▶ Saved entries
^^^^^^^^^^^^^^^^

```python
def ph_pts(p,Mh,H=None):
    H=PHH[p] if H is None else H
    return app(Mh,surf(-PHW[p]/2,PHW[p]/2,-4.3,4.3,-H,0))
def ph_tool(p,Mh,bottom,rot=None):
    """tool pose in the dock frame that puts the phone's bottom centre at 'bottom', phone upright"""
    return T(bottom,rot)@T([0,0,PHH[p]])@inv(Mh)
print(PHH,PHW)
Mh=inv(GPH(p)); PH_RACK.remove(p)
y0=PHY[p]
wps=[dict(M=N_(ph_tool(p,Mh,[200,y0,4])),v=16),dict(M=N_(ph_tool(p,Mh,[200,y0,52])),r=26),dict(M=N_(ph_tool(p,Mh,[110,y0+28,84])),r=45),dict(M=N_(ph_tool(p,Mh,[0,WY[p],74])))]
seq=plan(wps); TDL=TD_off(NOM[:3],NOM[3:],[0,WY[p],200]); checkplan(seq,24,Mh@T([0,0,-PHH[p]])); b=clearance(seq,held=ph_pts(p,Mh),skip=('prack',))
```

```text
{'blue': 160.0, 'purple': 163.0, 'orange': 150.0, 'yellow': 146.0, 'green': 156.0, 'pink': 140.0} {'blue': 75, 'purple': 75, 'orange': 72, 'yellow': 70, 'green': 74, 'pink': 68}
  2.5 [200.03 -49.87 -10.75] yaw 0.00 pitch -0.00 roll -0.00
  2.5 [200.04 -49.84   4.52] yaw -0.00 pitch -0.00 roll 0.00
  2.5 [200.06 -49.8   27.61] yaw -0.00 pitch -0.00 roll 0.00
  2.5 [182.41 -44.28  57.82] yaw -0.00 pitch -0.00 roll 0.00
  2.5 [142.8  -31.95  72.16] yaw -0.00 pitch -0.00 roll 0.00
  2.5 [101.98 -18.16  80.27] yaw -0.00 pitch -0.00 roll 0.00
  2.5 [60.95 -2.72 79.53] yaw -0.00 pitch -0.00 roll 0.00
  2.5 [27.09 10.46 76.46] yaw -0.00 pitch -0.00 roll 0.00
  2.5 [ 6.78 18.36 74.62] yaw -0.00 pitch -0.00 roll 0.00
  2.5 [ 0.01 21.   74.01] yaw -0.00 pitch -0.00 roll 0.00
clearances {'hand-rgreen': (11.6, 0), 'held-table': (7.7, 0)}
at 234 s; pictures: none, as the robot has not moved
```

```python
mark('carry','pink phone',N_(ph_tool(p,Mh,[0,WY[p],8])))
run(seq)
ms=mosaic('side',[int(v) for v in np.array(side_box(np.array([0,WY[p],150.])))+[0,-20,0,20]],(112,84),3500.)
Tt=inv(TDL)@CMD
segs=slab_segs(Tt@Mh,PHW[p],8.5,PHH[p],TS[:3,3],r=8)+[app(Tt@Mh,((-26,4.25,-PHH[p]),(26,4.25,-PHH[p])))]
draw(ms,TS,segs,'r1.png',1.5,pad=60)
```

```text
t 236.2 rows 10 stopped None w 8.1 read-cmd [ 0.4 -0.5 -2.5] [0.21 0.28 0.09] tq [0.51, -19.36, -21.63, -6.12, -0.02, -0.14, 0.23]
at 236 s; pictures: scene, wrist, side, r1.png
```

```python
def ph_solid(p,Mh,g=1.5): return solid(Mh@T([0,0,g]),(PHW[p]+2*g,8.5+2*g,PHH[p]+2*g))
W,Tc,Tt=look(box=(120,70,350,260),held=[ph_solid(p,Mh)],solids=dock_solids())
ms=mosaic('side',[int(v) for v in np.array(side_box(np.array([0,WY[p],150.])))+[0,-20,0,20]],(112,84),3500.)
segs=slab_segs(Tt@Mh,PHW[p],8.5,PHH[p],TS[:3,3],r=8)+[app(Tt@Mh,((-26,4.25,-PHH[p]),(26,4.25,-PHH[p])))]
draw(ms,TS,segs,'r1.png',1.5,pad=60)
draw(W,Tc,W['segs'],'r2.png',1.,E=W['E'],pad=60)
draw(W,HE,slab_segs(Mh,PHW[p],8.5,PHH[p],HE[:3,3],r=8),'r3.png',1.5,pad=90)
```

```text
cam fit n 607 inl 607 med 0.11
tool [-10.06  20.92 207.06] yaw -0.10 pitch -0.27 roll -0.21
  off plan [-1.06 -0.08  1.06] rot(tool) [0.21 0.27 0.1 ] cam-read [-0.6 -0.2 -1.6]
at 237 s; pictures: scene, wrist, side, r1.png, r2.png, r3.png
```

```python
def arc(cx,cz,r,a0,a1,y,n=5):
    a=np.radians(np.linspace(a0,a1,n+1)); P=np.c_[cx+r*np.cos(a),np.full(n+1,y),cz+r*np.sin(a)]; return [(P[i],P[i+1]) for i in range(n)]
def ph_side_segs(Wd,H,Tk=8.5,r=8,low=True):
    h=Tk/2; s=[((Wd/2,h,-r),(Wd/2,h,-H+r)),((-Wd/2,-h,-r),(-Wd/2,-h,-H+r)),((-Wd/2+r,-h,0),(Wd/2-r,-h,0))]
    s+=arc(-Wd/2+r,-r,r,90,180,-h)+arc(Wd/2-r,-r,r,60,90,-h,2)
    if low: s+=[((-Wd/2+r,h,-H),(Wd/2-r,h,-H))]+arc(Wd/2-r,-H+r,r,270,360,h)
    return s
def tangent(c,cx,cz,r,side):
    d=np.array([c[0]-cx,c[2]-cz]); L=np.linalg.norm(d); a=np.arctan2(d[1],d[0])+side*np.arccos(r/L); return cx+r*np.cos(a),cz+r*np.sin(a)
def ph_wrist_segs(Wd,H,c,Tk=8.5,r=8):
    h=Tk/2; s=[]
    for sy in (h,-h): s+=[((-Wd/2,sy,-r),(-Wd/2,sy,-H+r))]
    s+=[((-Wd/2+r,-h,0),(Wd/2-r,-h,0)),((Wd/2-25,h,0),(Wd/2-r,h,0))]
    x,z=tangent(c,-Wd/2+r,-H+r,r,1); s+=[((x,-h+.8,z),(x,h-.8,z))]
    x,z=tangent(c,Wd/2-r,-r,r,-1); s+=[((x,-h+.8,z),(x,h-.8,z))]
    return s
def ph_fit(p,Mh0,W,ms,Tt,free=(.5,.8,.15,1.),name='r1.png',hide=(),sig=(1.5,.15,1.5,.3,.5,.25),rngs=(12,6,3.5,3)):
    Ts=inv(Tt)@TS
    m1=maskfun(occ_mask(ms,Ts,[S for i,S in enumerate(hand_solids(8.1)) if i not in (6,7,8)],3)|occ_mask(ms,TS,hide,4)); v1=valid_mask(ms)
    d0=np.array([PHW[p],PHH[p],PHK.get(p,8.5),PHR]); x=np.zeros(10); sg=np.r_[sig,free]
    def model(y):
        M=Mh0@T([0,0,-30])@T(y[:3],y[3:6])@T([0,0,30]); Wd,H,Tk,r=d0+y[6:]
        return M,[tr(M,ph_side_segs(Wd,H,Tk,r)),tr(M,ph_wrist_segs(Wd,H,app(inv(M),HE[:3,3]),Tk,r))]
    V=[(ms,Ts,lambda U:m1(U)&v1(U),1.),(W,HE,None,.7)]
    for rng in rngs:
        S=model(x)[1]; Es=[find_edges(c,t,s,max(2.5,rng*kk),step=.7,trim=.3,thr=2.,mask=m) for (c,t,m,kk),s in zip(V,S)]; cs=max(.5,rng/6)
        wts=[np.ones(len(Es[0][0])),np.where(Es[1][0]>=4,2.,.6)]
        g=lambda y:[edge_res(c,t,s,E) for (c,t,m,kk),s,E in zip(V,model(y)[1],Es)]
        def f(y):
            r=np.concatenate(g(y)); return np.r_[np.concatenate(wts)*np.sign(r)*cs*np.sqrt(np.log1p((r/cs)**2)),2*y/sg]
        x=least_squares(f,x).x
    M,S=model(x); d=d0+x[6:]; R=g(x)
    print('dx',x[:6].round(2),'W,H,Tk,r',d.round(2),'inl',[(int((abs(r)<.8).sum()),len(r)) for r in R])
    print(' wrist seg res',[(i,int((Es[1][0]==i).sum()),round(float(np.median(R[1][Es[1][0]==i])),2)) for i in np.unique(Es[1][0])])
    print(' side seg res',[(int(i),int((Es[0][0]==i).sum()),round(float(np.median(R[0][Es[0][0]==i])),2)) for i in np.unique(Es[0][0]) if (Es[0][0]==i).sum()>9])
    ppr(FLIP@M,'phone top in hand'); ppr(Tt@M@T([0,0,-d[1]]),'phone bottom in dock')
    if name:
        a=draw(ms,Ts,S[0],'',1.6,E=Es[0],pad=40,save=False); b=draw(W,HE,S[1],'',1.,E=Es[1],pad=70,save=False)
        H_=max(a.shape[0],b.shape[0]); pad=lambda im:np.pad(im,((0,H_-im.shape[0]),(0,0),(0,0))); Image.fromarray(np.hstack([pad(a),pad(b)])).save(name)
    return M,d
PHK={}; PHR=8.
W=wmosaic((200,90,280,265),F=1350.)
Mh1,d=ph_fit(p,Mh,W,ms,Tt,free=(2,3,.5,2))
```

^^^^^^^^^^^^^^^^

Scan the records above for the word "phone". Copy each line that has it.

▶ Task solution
    """tool pose in the dock frame that puts the phone's bottom centre at 'bottom', phone upright"""
mark('carry','pink phone',N_(ph_tool(p,Mh,[0,WY[p],8])))
    ppr(FLIP@M,'phone top in hand'); ppr(Tt@M@T([0,0,-d[1]]),'phone bottom in dock')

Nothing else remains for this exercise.